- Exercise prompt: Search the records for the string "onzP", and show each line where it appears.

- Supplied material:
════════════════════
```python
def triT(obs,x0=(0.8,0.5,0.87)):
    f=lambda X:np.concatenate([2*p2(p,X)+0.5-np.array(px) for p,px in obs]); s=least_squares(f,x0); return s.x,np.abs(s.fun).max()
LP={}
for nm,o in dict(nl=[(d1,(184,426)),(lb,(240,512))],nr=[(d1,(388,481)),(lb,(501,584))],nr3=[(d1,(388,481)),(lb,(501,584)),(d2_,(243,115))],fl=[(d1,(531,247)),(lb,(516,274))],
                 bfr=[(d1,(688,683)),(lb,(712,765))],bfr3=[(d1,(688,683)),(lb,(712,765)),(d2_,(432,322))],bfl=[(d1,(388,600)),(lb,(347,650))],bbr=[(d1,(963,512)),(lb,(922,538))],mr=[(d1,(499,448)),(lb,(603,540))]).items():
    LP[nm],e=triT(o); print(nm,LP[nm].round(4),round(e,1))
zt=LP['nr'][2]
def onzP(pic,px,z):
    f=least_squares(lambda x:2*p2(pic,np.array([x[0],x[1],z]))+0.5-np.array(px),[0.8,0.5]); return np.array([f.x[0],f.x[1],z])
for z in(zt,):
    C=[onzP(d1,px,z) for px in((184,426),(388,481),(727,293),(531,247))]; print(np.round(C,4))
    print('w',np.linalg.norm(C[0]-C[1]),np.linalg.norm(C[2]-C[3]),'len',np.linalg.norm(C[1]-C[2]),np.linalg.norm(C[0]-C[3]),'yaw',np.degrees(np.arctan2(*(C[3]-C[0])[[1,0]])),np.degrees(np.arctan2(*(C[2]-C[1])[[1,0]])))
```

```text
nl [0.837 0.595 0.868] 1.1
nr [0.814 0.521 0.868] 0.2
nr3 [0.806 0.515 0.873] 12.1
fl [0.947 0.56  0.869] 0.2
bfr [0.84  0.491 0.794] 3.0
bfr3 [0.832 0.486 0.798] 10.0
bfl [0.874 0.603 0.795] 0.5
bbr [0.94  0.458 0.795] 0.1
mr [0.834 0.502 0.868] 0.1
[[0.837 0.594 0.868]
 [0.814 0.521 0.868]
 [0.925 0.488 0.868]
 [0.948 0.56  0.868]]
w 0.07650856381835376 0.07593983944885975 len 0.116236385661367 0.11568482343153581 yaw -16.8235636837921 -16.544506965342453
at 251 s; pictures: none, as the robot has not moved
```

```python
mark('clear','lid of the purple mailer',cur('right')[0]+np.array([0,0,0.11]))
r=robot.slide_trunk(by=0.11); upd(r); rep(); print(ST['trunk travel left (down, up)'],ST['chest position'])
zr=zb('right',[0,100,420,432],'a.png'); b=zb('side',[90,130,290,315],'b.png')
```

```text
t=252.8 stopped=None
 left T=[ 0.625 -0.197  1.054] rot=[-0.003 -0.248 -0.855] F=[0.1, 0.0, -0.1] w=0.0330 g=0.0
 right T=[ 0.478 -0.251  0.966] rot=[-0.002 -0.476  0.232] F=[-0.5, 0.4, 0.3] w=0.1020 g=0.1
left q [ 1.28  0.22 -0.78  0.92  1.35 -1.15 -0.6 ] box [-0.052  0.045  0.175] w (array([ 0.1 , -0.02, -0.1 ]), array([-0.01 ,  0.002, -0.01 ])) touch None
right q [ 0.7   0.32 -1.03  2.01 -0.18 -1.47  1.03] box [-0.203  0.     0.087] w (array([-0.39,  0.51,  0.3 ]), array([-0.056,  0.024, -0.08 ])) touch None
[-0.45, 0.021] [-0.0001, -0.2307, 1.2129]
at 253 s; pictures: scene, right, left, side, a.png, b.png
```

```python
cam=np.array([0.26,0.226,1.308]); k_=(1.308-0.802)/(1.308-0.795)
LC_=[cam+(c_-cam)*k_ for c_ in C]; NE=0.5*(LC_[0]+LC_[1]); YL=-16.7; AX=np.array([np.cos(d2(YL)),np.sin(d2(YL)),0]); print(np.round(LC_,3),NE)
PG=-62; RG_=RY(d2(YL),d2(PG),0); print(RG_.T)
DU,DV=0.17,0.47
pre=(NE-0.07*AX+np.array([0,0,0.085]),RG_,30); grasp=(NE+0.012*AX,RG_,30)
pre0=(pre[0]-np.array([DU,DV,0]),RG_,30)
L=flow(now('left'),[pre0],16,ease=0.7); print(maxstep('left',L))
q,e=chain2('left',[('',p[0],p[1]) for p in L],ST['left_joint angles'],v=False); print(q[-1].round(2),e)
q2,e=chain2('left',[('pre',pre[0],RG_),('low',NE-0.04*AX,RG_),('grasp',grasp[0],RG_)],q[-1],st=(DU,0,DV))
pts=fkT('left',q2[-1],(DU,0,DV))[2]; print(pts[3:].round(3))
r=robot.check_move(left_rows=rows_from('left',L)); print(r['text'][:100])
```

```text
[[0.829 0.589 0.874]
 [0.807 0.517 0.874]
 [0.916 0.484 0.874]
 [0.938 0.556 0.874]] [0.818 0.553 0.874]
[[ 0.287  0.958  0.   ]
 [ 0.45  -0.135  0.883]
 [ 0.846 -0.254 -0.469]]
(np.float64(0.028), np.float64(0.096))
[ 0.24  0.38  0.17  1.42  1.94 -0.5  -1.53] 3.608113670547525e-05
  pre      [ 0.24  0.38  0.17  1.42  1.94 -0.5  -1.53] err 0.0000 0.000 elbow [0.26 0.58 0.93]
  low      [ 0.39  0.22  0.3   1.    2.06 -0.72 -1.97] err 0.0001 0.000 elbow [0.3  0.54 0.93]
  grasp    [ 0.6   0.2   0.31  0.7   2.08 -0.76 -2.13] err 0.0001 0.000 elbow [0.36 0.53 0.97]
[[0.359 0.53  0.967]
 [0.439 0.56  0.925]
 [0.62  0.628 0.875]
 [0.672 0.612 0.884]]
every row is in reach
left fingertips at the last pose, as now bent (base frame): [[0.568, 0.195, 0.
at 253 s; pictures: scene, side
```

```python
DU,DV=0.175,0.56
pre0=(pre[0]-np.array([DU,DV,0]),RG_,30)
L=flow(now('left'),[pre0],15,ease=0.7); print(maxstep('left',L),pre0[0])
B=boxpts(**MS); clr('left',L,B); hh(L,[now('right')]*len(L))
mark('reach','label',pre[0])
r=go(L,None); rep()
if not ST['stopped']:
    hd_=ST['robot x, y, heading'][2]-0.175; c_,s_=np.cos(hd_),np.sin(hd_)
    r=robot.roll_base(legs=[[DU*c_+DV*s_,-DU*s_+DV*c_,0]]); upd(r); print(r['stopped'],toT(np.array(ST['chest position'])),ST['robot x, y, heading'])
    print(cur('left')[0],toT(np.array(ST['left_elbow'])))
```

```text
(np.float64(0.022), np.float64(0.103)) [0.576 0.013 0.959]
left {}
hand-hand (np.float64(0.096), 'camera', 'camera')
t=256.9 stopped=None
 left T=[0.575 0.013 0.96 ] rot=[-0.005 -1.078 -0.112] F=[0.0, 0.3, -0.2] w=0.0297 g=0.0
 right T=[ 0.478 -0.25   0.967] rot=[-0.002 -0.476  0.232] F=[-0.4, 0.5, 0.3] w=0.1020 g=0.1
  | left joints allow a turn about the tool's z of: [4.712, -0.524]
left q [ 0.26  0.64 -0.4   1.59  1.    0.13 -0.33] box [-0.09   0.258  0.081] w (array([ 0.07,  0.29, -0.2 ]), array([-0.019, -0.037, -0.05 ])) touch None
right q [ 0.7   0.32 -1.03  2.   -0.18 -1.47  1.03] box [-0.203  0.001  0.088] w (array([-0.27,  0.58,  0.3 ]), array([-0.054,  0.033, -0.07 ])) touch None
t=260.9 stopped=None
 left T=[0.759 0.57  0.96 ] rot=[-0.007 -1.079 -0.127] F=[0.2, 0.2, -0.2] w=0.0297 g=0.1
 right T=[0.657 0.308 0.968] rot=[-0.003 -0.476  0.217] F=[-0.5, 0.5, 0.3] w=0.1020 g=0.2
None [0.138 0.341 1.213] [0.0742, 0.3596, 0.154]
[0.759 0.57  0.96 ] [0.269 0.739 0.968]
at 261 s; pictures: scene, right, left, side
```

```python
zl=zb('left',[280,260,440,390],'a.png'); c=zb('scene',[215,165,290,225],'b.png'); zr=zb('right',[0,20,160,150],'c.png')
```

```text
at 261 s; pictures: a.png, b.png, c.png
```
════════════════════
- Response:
def onzP(pic,px,z):
    C=[onzP(d1,px,z) for px in((184,426),(388,481),(727,293),(531,247))]; print(np.round(C,4))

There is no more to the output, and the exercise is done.